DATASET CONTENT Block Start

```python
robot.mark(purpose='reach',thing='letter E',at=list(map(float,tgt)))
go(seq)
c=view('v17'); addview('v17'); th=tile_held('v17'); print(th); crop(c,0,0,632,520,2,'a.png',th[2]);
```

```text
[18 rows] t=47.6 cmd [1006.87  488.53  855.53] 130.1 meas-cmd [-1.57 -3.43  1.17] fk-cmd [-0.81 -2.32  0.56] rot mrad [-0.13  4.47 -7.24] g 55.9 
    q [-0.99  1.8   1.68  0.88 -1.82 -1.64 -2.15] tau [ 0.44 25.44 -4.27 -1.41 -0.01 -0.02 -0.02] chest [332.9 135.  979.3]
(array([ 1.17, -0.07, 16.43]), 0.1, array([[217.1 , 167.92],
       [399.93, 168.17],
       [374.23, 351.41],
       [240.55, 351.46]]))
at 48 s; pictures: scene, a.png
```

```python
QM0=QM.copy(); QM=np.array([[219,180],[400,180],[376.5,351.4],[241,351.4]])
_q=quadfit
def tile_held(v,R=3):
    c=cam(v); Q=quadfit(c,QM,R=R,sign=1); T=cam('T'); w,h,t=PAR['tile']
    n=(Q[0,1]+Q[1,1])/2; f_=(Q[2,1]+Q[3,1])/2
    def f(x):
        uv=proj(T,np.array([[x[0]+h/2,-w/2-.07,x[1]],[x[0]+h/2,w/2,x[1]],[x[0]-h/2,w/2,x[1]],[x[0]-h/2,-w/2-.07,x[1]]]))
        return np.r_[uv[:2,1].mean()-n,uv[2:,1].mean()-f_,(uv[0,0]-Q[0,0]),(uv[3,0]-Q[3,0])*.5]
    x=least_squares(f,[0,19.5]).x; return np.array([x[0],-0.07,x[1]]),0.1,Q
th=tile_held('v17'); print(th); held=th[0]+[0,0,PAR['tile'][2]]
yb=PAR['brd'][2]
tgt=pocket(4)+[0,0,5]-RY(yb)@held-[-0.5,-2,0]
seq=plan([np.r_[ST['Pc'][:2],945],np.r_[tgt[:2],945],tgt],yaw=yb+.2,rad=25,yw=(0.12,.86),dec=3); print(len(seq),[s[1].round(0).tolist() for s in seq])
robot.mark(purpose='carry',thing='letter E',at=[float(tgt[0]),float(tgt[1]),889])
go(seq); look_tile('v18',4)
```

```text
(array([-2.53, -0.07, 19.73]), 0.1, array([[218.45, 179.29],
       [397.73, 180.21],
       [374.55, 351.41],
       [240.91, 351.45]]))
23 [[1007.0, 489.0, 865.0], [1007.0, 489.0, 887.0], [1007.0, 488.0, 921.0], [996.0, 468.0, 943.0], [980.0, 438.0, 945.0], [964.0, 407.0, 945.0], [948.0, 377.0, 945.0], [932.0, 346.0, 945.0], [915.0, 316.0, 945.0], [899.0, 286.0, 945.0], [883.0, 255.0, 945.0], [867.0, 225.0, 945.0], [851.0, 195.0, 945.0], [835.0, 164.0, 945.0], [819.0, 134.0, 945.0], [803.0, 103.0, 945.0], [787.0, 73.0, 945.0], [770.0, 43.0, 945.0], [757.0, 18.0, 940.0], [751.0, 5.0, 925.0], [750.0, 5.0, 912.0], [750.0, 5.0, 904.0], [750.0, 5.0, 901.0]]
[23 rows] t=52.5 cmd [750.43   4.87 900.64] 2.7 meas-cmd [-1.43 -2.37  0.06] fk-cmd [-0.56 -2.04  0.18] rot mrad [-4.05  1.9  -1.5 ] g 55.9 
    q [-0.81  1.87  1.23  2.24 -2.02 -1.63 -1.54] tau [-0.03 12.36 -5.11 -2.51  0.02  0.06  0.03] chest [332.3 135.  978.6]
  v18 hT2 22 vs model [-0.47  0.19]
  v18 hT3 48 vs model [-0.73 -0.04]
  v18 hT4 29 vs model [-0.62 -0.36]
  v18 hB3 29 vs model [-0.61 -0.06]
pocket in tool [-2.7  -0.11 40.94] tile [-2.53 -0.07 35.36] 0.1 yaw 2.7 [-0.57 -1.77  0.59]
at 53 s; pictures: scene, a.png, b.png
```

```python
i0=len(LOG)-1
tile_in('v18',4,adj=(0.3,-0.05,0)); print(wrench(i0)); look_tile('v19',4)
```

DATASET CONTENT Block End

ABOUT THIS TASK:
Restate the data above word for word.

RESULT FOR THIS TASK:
```python
robot.mark(purpose='reach',thing='letter E',at=list(map(float,tgt)))
go(seq)
c=view('v17'); addview('v17'); th=tile_held('v17'); print(th); crop(c,0,0,632,520,2,'a.png',th[2]);
```

```text
[18 rows] t=47.6 cmd [1006.87  488.53  855.53] 130.1 meas-cmd [-1.57 -3.43  1.17] fk-cmd [-0.81 -2.32  0.56] rot mrad [-0.13  4.47 -7.24] g 55.9 
    q [-0.99  1.8   1.68  0.88 -1.82 -1.64 -2.15] tau [ 0.44 25.44 -4.27 -1.41 -0.01 -0.02 -0.02] chest [332.9 135.  979.3]
(array([ 1.17, -0.07, 16.43]), 0.1, array([[217.1 , 167.92],
       [399.93, 168.17],
       [374.23, 351.41],
       [240.55, 351.46]]))
at 48 s; pictures: scene, a.png
```

```python
QM0=QM.copy(); QM=np.array([[219,180],[400,180],[376.5,351.4],[241,351.4]])
_q=quadfit
def tile_held(v,R=3):
    c=cam(v); Q=quadfit(c,QM,R=R,sign=1); T=cam('T'); w,h,t=PAR['tile']
    n=(Q[0,1]+Q[1,1])/2; f_=(Q[2,1]+Q[3,1])/2
    def f(x):
        uv=proj(T,np.array([[x[0]+h/2,-w/2-.07,x[1]],[x[0]+h/2,w/2,x[1]],[x[0]-h/2,w/2,x[1]],[x[0]-h/2,-w/2-.07,x[1]]]))
        return np.r_[uv[:2,1].mean()-n,uv[2:,1].mean()-f_,(uv[0,0]-Q[0,0]),(uv[3,0]-Q[3,0])*.5]
    x=least_squares(f,[0,19.5]).x; return np.array([x[0],-0.07,x[1]]),0.1,Q
th=tile_held('v17'); print(th); held=th[0]+[0,0,PAR['tile'][2]]
yb=PAR['brd'][2]
tgt=pocket(4)+[0,0,5]-RY(yb)@held-[-0.5,-2,0]
seq=plan([np.r_[ST['Pc'][:2],945],np.r_[tgt[:2],945],tgt],yaw=yb+.2,rad=25,yw=(0.12,.86),dec=3); print(len(seq),[s[1].round(0).tolist() for s in seq])
robot.mark(purpose='carry',thing='letter E',at=[float(tgt[0]),float(tgt[1]),889])
go(seq); look_tile('v18',4)
```

```text
(array([-2.53, -0.07, 19.73]), 0.1, array([[218.45, 179.29],
       [397.73, 180.21],
       [374.55, 351.41],
       [240.91, 351.45]]))
23 [[1007.0, 489.0, 865.0], [1007.0, 489.0, 887.0], [1007.0, 488.0, 921.0], [996.0, 468.0, 943.0], [980.0, 438.0, 945.0], [964.0, 407.0, 945.0], [948.0, 377.0, 945.0], [932.0, 346.0, 945.0], [915.0, 316.0, 945.0], [899.0, 286.0, 945.0], [883.0, 255.0, 945.0], [867.0, 225.0, 945.0], [851.0, 195.0, 945.0], [835.0, 164.0, 945.0], [819.0, 134.0, 945.0], [803.0, 103.0, 945.0], [787.0, 73.0, 945.0], [770.0, 43.0, 945.0], [757.0, 18.0, 940.0], [751.0, 5.0, 925.0], [750.0, 5.0, 912.0], [750.0, 5.0, 904.0], [750.0, 5.0, 901.0]]
[23 rows] t=52.5 cmd [750.43   4.87 900.64] 2.7 meas-cmd [-1.43 -2.37  0.06] fk-cmd [-0.56 -2.04  0.18] rot mrad [-4.05  1.9  -1.5 ] g 55.9 
    q [-0.81  1.87  1.23  2.24 -2.02 -1.63 -1.54] tau [-0.03 12.36 -5.11 -2.51  0.02  0.06  0.03] chest [332.3 135.  978.6]
  v18 hT2 22 vs model [-0.47  0.19]
  v18 hT3 48 vs model [-0.73 -0.04]
  v18 hT4 29 vs model [-0.62 -0.36]
  v18 hB3 29 vs model [-0.61 -0.06]
pocket in tool [-2.7  -0.11 40.94] tile [-2.53 -0.07 35.36] 0.1 yaw 2.7 [-0.57 -1.77  0.59]
at 53 s; pictures: scene, a.png, b.png
```

```python
i0=len(LOG)-1
tile_in('v18',4,adj=(0.3,-0.05,0)); print(wrench(i0)); look_tile('v19',4)
```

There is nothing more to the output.